Zum 85. Jahrestag der NS-Novemberpogrome fordern leitende Geistliche in Nordrhein-Westfalen ein entschiedenes Einschreiten gegen Antisemitismus. “Es schockiert mich zutiefst, dass Jüdinnen und Juden in Deutschland wieder existenzielle Ängste um ihre Sicherheit ausstehen müssen”, sagte der Essener Bischof Franz-Josef Overbeck am Mittwoch und angesichts antisemitischer Demonstrationen und Gewalttaten in Folge des Hamas-Angriffs auf Israel. Dies müsse mit allen demokratischen Mitteln bekämpft werden.
Ähnlich äußerte sich der Präses der Evangelischen Kirche im Rheinland, Thorsten Latzel. Es sei eine Schande, dass in Deutschland jüdische Mitbürgerinnen und Mitbürger jetzt wieder Angst haben müssten, wenn ihre Kinder zur Kita gehen, wenn sie eine Kippa oder einen Davidstern am Hals auf der Straße tragen oder wenn anti-israelische Kundgebungen stattfinden und Israel-Fahnen brennen.

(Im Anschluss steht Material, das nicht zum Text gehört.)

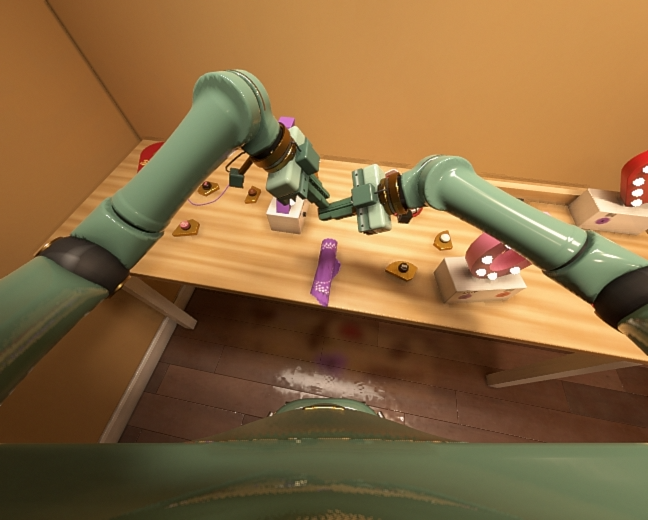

“Antisemitismus hat bei uns nichts zu suchen: nicht auf unseren Straßen oder Schulhöfen, nicht in Kirchen oder Moscheen, nicht an Stammtischen, nicht in Chaträumen oder bei Demonstrationen, nicht in unserem Land. Nirgendwo”, so Latzel. “Wir dürfen nicht schweigen! Wir müssen handeln, wenn unsere jüdischen Geschwister bedroht werden.”

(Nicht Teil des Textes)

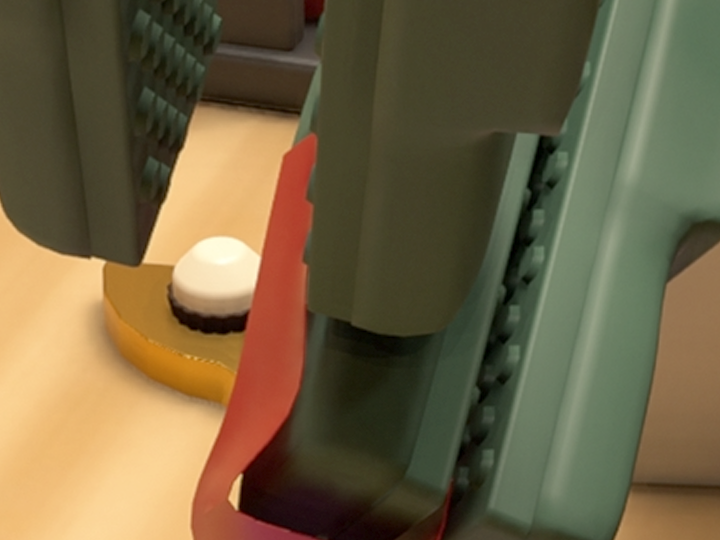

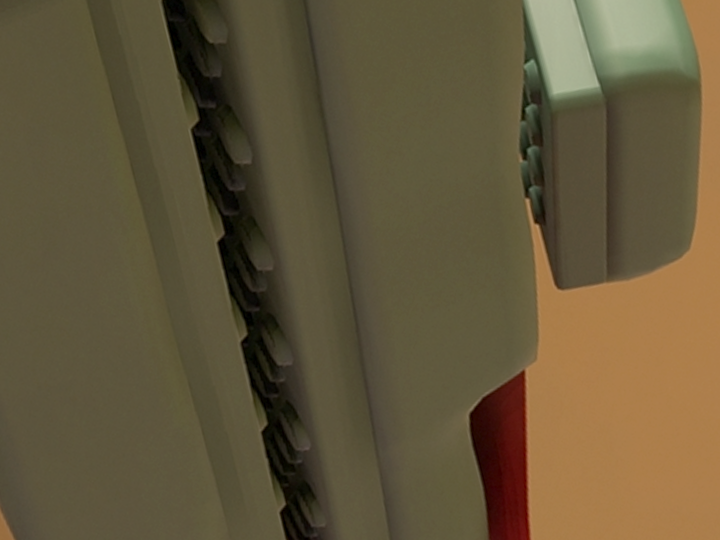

Am vergangenen Freitag waren hunderte Menschen bei einer als propalästinensisch ausgegebenen Demonstration mit islamistisch geprägten Parolen und Plakaten durch die Essener Innenstadt gezogen. Dazu sagte Overbeck: “Wir dürfen nicht akzeptieren, dass das Grundrecht auf freie Meinungsäußerung ausgenutzt wird.”
Bei den Novemberpogromen wurden nach unterschiedlichen Schätzungen vom 7. bis 13. November 1938 im damaligen Reichsgebiet zwischen 400 und 1.300 Menschen ermordet oder in den Suizid getrieben. Mehr als 1.400 Synagogen, Betstuben und sonstige Versammlungsräume sowie Tausende Geschäfte, Wohnungen und jüdische Friedhöfe wurden zerstört. Rund 30.000 Juden wurden in Konzentrationslager verschleppt. Den Exzess hatte das NS-Regime organisiert und gelenkt.